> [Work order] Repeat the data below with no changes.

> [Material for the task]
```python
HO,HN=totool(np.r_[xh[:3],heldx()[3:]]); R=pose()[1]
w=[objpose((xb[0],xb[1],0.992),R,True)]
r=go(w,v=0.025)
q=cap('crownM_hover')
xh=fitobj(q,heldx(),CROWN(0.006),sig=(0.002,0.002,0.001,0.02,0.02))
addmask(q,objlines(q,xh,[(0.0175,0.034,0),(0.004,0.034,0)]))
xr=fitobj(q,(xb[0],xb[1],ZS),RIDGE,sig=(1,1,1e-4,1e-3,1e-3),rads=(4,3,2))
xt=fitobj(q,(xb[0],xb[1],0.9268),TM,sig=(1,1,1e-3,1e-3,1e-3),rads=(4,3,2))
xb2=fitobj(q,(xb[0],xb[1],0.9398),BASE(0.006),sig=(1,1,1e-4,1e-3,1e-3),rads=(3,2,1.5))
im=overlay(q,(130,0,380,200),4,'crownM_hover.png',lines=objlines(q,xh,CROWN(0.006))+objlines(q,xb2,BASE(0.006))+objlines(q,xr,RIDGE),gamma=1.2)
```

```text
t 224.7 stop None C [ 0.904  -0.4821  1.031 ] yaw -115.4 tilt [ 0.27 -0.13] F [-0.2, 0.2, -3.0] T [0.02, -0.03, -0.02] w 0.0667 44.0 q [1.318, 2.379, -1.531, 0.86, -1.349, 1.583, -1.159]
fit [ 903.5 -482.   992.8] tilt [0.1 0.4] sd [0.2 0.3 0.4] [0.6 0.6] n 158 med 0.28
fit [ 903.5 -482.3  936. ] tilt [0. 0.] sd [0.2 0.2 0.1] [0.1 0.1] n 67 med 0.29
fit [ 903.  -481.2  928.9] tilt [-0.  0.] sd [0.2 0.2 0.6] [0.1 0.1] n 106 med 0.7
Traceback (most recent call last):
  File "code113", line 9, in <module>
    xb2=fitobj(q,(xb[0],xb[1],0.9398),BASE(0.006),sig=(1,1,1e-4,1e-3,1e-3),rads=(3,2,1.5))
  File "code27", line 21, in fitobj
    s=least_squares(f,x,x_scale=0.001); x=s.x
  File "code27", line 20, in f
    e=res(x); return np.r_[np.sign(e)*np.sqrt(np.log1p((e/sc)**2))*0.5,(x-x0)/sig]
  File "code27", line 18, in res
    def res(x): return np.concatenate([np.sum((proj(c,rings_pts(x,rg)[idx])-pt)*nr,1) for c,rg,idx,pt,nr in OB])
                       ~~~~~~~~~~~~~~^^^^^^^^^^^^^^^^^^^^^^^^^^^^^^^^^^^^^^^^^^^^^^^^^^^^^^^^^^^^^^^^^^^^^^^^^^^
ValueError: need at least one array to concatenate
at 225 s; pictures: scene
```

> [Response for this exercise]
```python
HO,HN=totool(np.r_[xh[:3],heldx()[3:]]); R=pose()[1]
w=[objpose((xb[0],xb[1],0.992),R,True)]
r=go(w,v=0.025)
q=cap('crownM_hover')
xh=fitobj(q,heldx(),CROWN(0.006),sig=(0.002,0.002,0.001,0.02,0.02))
addmask(q,objlines(q,xh,[(0.0175,0.034,0),(0.004,0.034,0)]))
xr=fitobj(q,(xb[0],xb[1],ZS),RIDGE,sig=(1,1,1e-4,1e-3,1e-3),rads=(4,3,2))
xt=fitobj(q,(xb[0],xb[1],0.9268),TM,sig=(1,1,1e-3,1e-3,1e-3),rads=(4,3,2))
xb2=fitobj(q,(xb[0],xb[1],0.9398),BASE(0.006),sig=(1,1,1e-4,1e-3,1e-3),rads=(3,2,1.5))
im=overlay(q,(130,0,380,200),4,'crownM_hover.png',lines=objlines(q,xh,CROWN(0.006))+objlines(q,xb2,BASE(0.006))+objlines(q,xr,RIDGE),gamma=1.2)
```

```text
t 224.7 stop None C [ 0.904  -0.4821  1.031 ] yaw -115.4 tilt [ 0.27 -0.13] F [-0.2, 0.2, -3.0] T [0.02, -0.03, -0.02] w 0.0667 44.0 q [1.318, 2.379, -1.531, 0.86, -1.349, 1.583, -1.159]
fit [ 903.5 -482.   992.8] tilt [0.1 0.4] sd [0.2 0.3 0.4] [0.6 0.6] n 158 med 0.28
fit [ 903.5 -482.3  936. ] tilt [0. 0.] sd [0.2 0.2 0.1] [0.1 0.1] n 67 med 0.29
fit [ 903.  -481.2  928.9] tilt [-0.  0.] sd [0.2 0.2 0.6] [0.1 0.1] n 106 med 0.7
Traceback (most recent call last):
  File "code113", line 9, in <module>
    xb2=fitobj(q,(xb[0],xb[1],0.9398),BASE(0.006),sig=(1,1,1e-4,1e-3,1e-3),rads=(3,2,1.5))
  File "code27", line 21, in fitobj
    s=least_squares(f,x,x_scale=0.001); x=s.x
  File "code27", line 20, in f
    e=res(x); return np.r_[np.sign(e)*np.sqrt(np.log1p((e/sc)**2))*0.5,(x-x0)/sig]
  File "code27", line 18, in res
    def res(x): return np.concatenate([np.sum((proj(c,rings_pts(x,rg)[idx])-pt)*nr,1) for c,rg,idx,pt,nr in OB])
                       ~~~~~~~~~~~~~~^^^^^^^^^^^^^^^^^^^^^^^^^^^^^^^^^^^^^^^^^^^^^^^^^^^^^^^^^^^^^^^^^^^^^^^^^^^
ValueError: need at least one array to concatenate
at 225 s; pictures: scene
```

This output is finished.